To many, this sounds like a modest, humane proposal. What could be wrong with requiring that everyone enjoy the benefit of health insurance?

Lots.

Proponents of the individual mandate often argue that it is akin to the requirement that you buy insurance to drive a car. But all that is required for driving is liability insurance covering injury to others and damage to their cars. You are not required to insure against injury or damage to your car or yourself. The equivalent for health insurance would be to force you to buy coverage only for the harm that you might cause to others accidentally, by giving them chickenpox, for example.

More fundamentally, you don’t even have to buy car insurance if you choose not to drive. The equivalent for health would be what, exactly? You wouldn’t have to buy health insurance if you chose not to what? Not to live? Would you need insurance to get a license to live? Could it be revoked?

(You stand at the cash register of your shop. A burly man in a fedora and a double-breasted suit walks in and offers to sell you insurance. “Insurance against what?” you ask. “Like if something bad should happen,” he says, smiling. “I don’t want any insurance,” you say. “Sorry pal, you got no choice. It’s like a mandate,” he chuckles. “What’s that mean?” As he leans across the counter his smile is replaced by a cold look. “It means you gotta pay. Everybody pays. We’re all in this together.” You shudder.)

But let’s step back for a minute. Why is the government so keen to force people to buy health insurance in the first place? And Why must people be forced to buy something that seems so obviously good for them? Is the government more concerned about their health than they are? The answer to these questions lies in the actuarial tables, community rating, and proposed progressive pricing system.

To illustrate, let us examine the case of a hypothetical citizen: Doug. Doug is 60 years old. He is retired. He is a non- smoker and moderate drinker. He exercises regularly. He is in good shape. After 40 years of hard work and frugal spending, Doug has paid for his home, has no debt, and has a few million dollars spread among various assets.

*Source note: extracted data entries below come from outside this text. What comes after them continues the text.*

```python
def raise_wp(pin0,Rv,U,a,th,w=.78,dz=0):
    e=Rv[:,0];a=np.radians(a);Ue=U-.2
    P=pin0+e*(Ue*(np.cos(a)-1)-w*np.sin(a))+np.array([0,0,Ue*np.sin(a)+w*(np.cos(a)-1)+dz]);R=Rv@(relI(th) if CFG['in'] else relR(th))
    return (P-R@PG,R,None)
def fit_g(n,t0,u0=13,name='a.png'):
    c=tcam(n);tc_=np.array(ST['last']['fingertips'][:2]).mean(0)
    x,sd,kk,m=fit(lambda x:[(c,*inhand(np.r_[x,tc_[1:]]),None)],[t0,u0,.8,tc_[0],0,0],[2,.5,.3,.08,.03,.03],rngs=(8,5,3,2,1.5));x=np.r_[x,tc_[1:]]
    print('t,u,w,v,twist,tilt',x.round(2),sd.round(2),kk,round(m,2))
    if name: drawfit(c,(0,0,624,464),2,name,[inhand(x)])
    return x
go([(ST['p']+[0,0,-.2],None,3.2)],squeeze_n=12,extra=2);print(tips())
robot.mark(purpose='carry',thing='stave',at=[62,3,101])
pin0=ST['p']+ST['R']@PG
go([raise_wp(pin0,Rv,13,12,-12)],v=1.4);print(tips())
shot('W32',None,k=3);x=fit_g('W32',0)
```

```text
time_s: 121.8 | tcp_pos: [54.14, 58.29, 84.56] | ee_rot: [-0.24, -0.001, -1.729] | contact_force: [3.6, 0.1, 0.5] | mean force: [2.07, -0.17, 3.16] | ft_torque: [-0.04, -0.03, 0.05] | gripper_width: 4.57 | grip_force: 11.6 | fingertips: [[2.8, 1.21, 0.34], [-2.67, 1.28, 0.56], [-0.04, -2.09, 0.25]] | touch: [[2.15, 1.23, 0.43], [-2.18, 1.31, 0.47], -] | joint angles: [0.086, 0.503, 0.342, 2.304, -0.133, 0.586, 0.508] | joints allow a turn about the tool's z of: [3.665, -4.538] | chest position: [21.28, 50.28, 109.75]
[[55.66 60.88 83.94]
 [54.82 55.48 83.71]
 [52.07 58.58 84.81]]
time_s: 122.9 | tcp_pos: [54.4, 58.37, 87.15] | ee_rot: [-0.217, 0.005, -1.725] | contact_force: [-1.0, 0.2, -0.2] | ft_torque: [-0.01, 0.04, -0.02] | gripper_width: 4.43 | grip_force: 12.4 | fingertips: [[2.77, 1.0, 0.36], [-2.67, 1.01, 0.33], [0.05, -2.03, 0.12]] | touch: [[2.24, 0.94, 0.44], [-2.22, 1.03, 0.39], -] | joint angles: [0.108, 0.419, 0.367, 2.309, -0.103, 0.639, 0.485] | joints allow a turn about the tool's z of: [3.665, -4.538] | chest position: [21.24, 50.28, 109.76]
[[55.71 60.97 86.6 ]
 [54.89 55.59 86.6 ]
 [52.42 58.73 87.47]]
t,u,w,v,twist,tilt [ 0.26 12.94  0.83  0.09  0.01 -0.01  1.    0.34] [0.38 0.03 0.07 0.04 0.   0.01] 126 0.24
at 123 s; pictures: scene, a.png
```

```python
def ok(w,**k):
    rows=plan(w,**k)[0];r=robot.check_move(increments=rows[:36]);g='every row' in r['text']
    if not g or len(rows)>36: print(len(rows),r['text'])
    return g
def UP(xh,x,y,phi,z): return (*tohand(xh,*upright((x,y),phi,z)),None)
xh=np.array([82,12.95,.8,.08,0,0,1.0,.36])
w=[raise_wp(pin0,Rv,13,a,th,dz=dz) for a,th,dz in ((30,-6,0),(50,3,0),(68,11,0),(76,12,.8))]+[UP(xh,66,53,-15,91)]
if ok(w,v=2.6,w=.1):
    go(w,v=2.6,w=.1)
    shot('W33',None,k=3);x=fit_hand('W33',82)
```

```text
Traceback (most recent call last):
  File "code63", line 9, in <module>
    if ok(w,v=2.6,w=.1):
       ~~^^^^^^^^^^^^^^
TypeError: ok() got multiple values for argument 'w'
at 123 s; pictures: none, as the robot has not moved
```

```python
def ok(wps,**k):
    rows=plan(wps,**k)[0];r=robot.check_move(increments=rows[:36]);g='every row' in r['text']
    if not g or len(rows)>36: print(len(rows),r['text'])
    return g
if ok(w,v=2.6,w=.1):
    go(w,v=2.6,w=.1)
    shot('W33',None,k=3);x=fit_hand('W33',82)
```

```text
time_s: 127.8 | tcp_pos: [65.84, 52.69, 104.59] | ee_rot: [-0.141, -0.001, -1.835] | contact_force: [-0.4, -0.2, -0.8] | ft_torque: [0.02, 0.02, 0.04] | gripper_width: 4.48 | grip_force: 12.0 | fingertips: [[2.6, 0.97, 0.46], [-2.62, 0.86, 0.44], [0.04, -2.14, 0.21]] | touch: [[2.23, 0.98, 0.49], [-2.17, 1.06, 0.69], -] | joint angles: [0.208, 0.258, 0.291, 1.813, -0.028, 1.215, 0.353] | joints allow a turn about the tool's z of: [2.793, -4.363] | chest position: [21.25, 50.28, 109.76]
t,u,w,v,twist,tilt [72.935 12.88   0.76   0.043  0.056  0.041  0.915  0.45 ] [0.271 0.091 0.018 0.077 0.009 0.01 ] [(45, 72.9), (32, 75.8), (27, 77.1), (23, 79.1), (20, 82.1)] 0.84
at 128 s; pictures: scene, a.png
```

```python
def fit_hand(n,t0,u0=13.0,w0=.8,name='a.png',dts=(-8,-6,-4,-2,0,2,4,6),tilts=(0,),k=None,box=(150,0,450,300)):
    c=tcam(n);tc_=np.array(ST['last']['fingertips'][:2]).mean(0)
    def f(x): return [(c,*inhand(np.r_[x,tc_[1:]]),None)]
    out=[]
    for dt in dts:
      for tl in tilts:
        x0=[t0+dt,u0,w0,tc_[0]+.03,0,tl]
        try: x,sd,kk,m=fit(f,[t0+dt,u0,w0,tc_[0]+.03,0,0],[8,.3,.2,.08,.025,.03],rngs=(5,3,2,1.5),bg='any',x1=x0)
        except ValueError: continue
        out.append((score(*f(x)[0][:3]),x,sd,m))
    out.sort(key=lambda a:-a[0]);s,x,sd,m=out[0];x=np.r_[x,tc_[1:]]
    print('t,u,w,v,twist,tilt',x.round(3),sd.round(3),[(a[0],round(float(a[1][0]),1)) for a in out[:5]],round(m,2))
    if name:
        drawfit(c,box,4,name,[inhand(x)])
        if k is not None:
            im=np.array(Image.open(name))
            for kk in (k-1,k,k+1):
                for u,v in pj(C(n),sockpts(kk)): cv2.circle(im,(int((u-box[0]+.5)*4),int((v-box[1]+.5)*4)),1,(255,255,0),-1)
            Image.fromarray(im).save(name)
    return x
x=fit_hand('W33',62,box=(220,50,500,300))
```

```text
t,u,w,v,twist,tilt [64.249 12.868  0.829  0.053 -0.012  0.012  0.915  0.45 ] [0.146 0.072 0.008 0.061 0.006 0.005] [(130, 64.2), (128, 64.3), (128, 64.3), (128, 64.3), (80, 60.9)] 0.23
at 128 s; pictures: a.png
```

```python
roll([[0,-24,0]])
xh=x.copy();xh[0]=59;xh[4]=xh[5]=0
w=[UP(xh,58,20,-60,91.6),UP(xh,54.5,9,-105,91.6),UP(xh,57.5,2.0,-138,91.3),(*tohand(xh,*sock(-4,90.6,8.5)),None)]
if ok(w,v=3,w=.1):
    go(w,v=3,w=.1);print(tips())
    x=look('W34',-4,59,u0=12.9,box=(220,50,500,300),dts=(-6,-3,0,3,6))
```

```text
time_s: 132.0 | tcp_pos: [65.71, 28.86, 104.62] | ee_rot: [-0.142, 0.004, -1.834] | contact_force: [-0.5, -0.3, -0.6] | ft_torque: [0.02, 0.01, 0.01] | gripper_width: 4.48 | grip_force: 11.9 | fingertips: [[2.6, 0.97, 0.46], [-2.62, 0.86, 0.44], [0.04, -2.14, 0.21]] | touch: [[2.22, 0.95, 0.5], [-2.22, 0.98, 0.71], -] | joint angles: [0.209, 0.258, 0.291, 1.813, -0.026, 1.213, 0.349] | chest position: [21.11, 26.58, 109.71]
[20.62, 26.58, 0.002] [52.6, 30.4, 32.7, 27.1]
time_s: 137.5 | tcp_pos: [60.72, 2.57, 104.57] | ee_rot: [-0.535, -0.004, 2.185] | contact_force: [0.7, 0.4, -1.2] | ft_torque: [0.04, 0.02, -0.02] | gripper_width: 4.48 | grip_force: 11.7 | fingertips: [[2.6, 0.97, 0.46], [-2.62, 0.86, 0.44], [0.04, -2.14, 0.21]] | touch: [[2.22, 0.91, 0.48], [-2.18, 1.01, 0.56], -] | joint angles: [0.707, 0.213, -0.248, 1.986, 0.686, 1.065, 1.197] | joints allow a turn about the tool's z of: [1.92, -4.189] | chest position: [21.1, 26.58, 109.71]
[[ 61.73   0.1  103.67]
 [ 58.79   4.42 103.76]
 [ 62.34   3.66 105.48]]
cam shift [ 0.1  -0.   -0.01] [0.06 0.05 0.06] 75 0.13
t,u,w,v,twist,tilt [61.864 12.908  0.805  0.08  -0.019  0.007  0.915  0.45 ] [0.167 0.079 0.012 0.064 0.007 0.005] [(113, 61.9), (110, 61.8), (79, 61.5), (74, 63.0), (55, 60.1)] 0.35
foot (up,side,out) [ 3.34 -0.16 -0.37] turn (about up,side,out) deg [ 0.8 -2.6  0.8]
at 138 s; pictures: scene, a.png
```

Doug has carefully examined the cost of health insurance available to him and has chosen to self-insure, which is to say, if he gets sick, he’ll pay the bills himself.

Doug made this decision because the health insurance policies available to him have lifetime caps smaller than what he could comfortably pay on his own and because the premiums he would have to pay for the coverage are based on the risk of a group of people who are far less healthy than he. In short, Doug decided that the available health insurance was, for him, a bad deal.

And all the actuaries who advise the government about healthcare policy know that Doug is right.

Here is the answer then: the government is keen to force Doug to buy health insurance that he doesn’t want in order to subsidize the relatively more expensive healthcare costs of higher-risk people who are less able to pay. Doug, and all other relatively healthy people, must be herded into the same risk pool with the high-risk, unhealthy people. When every- one is in the same risk pool and charged the same premium, community rating will have been achieved. Community rating is considered a moral imperative by its proponents. Their websites are positively thick with imperatives.

(As an aside, if you stake out the position that a person has no choice, that he must buy health insurance, can you still call yourself “pro-choice?” In order to call yourself “pro-choice,” shouldn’t you at least allow a person to look over the optional health insurance packages, peek at the price tags, and choose “none of the above?” In a way, this involuntary health insurance sounds more like a “pro-life” position, doesn’t it?)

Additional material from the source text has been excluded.